Ya iba Sancho a empezar a calcular las poesías que contenía el libro cuando oyeron un galope a sus espaldas. Y antes de que les diera tiempo a volverse para averiguar quien venía por el camino en su misma dirección, les alcanzó un anciano montado sobre un rocín aún más famélico que Rocinante, aunque trotara con más orgullo que el Babieca del Cid Campeador y el Bucéfalo del gran Alejandro juntos.

El recién llegado se presentó como Jesús Castillo del Castillo, militar retirado y, según él, héroe de mil batallas con los tercios con los que recorrió Europa hasta sus últimos confines de victoria en victoria. El militarse emparejó al paso del caballero dispuesto a contarle mil batallas, y don Quijote dispuesto a escucharlas.

 

A la hora del almuerzo los tres caminantes pararon a almorzar en una venta que había a la vera del camino. Y allí, sentados a la sombra de una parra y animado por los vapores del vino de Valdepeñas que les sirvió un mozo, el militar contó como había combatido contra el Turco. (Aquí el militar aclaró que aunque al enemigo se le denominaba como El Turco, pues resultaba que el Turco no era uno, sino muchísimos y muy feroces).

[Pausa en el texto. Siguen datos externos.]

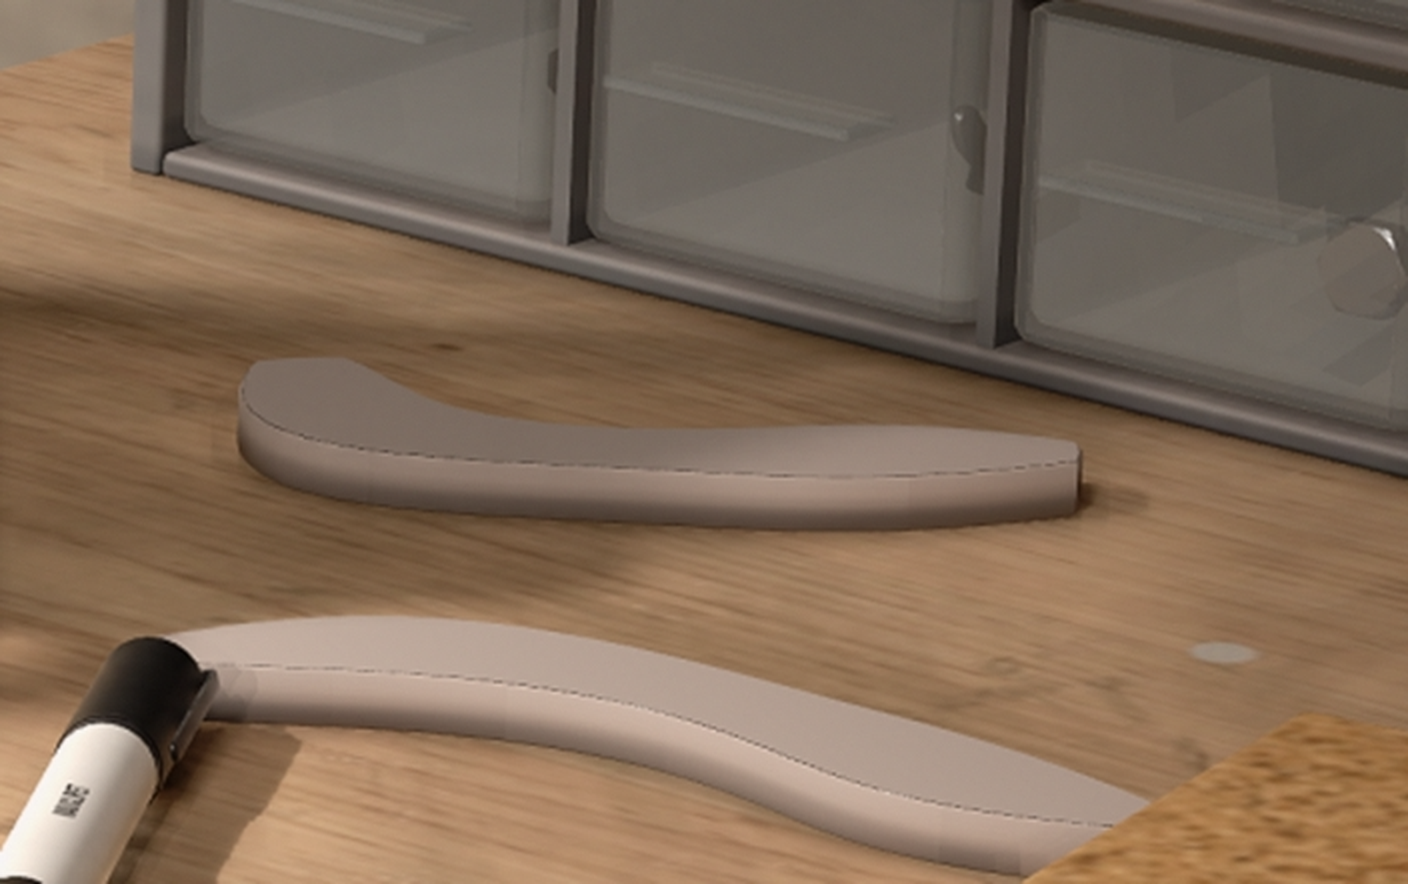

Y contó que un día su general, antes de la que se presentaba como terrible batalla, contó sus soldados. Y que la suma de las cifras del número que obtuvo fue 17. El general, tras la batalla, contó los muertos y los heridos y la suma de ambos era un número que, curiosamente, sumando sus cifras también daba 17. Según el general los soldados supervivientes desfilaron ante él en filas de 9. Don Quijote y Sancho se preguntaron si esto sería posible. Pero se lo preguntaron poco tiempo, ya que antes de que les diera tiempo ni siquiera a empezar a pensar el militar ya contaba una nueva historia, después de vaciar su jarra de vino y la jarra del sorprendido don Quijote, que no la de Sancho, que al verle las intenciones etílicas sujetó bien fuerte la suya.

-Ahora bien, mi mayor heroicidad, la que me dio gran fama y loor, de la que se habló y se hablará por los siglos de los siglos, desde la Anatolia hasta las Indias, pasando por Estambul y Logroño, la hazaña que...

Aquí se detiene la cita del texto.